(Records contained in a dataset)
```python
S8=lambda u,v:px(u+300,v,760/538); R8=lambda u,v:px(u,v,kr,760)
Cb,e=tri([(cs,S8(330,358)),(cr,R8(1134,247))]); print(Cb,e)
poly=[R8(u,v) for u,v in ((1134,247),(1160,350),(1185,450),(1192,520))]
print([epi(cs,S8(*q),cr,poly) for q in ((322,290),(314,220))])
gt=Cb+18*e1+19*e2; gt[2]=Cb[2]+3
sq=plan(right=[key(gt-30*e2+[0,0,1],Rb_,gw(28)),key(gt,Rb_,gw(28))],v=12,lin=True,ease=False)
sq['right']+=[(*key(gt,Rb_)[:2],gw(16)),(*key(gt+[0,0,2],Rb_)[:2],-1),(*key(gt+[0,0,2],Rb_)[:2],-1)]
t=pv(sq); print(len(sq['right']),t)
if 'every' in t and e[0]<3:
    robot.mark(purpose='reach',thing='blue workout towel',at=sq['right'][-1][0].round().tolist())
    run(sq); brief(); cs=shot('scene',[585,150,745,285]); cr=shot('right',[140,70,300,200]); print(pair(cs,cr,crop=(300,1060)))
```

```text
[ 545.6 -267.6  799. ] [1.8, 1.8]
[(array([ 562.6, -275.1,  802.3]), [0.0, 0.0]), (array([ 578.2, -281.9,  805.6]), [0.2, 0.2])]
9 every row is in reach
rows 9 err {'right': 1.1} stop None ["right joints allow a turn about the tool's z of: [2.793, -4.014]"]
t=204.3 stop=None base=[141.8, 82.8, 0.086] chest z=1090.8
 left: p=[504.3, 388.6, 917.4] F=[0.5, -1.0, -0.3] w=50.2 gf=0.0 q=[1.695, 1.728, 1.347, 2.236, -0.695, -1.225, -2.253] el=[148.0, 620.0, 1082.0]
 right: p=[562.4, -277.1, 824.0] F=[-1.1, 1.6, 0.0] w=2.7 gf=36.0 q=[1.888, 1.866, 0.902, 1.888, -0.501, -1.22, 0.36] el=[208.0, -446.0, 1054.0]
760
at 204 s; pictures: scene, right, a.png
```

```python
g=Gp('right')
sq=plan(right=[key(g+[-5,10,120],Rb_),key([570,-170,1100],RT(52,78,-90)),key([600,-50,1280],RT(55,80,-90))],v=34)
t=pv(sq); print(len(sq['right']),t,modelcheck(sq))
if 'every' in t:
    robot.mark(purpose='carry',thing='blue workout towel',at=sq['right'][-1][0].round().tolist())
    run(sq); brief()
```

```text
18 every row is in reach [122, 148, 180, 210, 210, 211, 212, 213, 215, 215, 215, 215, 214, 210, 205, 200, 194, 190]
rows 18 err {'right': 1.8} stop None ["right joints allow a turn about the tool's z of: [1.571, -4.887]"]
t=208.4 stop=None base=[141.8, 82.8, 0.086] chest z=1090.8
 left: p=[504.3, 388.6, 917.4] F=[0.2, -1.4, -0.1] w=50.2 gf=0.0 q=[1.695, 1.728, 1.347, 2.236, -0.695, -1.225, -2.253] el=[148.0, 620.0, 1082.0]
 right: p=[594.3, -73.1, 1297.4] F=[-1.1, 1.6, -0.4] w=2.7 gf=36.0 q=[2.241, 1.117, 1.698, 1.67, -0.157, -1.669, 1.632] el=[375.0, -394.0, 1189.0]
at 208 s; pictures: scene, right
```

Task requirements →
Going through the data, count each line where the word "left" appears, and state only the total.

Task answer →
2